China Banking Regulator Warns over Default Risks01-30 13:39 Caijing
Chinese banking industry, with assets of more than 130 trillion yuan, is facing risks of a default as outstanding loans build up, Chairman of the China Banking Regulatory Commission warned, according to the 21st Century Business Herald, citing his remarks at an annual working meeting concluded in mid January.
Total loan balances held by China's financing institutions are around 67 trillion yuan, with half made to local governments through financing vehicles, and to property, business clusters as well as industries with overcapacity, Mr. Shang reportedly said.
Characterized as "highly concentrated" and "broadly impacted", the loans need to be "heavily fortified" and require "classified polices", he said.
Bank stocks bore pressures on Wednesday, with the Huaxia Bank dropping over 3 percent, and Ping An Bank and the Bank of Ningbo felling more than 3 percent.
According to data published by the National Audit Office, the banking sector was exposed to about 10.7 trillion yuan in local government debt in early 2011. Combined with 7.2 trillion yuan of government bonds in the central budget ending 2011, the headline government debt has mounted to roughly 18 trillion, accounting for 38 percent of GDP that year.
Corporate borrowing has been also on the rise led by the nation's massive spending plan to stimulate growth. Data compiled by Bloomberg show that total short- and long-term borrowing by 3,895 publicly traded non-financial companies climbed to almost 1.7 trillion U.S. dollars in their latest filings, from 604 billion at the end of 2007.

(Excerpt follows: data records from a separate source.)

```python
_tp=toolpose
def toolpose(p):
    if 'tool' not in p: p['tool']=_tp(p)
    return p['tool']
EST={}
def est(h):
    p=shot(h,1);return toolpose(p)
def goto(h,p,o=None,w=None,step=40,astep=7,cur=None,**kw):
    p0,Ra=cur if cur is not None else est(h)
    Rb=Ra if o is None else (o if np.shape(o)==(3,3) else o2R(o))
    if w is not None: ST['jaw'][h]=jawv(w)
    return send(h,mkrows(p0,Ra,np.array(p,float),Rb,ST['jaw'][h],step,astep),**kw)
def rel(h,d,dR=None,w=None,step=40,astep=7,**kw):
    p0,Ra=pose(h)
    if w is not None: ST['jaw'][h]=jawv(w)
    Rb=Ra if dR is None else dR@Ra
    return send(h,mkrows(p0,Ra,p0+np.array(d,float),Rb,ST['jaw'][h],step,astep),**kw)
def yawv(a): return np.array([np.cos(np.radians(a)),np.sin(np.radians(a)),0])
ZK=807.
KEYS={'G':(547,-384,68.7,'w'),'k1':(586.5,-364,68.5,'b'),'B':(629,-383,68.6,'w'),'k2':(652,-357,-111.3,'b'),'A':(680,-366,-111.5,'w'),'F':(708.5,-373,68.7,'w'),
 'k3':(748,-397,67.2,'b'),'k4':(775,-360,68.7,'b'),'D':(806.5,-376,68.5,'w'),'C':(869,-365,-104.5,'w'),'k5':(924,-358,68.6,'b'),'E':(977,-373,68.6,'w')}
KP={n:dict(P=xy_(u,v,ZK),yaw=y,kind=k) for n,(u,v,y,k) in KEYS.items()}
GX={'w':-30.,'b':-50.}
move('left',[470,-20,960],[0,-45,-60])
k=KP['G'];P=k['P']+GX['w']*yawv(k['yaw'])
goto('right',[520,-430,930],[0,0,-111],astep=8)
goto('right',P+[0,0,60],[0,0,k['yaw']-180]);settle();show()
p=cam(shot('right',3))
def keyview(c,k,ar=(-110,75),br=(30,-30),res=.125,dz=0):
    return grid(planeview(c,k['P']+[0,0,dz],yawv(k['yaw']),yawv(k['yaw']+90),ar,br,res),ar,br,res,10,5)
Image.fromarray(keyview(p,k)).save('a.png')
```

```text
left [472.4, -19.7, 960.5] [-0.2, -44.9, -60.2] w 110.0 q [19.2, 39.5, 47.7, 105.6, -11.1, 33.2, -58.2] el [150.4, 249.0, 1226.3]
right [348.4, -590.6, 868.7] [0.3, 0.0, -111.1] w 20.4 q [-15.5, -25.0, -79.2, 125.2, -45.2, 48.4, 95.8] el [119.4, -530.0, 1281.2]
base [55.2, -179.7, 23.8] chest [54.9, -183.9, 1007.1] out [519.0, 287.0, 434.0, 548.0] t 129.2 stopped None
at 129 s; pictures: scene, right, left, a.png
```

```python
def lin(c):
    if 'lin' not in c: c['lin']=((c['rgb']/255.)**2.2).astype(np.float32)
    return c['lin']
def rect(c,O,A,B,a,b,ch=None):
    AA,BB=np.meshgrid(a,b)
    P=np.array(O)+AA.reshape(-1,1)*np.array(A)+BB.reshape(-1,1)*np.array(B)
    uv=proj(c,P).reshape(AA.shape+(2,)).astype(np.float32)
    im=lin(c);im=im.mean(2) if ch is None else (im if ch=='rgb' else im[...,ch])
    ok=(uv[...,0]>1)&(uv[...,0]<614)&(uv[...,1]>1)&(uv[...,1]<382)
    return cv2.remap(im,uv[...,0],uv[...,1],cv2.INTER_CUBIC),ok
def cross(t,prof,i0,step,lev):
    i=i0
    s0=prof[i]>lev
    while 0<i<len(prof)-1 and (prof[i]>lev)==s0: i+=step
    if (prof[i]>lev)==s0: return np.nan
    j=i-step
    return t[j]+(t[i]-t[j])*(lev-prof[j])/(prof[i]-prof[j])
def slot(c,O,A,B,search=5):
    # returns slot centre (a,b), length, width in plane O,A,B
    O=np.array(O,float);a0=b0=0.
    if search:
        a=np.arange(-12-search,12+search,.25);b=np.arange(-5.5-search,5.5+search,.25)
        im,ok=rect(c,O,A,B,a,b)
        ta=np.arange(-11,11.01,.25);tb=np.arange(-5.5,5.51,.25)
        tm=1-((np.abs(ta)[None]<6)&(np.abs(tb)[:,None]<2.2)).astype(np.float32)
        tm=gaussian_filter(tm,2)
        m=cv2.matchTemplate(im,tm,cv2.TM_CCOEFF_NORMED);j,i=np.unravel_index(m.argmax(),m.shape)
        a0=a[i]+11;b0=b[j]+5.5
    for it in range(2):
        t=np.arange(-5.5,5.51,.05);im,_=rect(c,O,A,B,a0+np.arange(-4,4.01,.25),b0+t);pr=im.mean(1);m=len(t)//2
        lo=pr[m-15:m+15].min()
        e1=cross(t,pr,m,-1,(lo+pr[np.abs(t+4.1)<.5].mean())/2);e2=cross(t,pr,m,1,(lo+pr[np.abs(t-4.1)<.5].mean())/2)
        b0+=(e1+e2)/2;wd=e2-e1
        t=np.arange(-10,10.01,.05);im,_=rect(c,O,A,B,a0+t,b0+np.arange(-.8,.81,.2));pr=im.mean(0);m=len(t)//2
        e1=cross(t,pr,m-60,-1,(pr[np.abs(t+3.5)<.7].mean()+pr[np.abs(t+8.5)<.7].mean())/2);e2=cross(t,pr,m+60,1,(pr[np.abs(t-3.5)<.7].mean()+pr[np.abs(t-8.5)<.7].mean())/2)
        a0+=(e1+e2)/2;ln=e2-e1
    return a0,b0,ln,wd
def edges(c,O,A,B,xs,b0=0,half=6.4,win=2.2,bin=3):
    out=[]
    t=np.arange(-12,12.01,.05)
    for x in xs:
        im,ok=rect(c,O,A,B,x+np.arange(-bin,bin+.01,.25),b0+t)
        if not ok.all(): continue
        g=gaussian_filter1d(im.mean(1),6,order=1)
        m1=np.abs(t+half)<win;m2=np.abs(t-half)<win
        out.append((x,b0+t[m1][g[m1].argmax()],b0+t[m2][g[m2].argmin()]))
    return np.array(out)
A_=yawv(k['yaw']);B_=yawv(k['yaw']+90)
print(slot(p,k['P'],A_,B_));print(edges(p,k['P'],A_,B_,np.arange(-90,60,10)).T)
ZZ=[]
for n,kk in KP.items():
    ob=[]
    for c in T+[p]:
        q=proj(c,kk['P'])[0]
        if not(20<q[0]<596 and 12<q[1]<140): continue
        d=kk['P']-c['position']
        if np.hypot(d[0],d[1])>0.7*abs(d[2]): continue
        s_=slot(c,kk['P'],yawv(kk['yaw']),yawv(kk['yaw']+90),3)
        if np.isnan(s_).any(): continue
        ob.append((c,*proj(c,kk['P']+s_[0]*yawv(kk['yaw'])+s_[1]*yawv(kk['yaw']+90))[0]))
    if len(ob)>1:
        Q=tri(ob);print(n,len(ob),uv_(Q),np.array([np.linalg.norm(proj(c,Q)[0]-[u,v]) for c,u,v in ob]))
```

Given China's flexibility to reduce debt, in particular the debt-to-government spending ratio, China's debt remains a big concern, said ANZ. The situation is even more acute when factoring into all kinds of hidden debts, it warned.
Government debt rollover
Local governments had total outstanding loans of 9.2 trillion yuan as at the end of 2012, data from the CBRC showed. The figure was 9.1 trillion yuan at the end of 2010.
Calculations based on the data by the Financial Times showed Chinese banks had rolled over an estimated 3 trillion yuan, or even more, of 4 trillion yuan in loans and interest that had fallen due for repayment by the end of last year.
"The implication of a stable outstanding loan volume is that the vast majority of local government loans that were to come due over the past two years have simply been extended. Accounting for interest payments of 6 percent a year, local governments have paid back a maximum of about 1 trillion yuan," the FT said.
The debt rollover has become a common practice, which should caution regulators with risks transferring to other financing sources such as trust funds and bonds, said Ken Peng, an economist at BNP Paribas SA.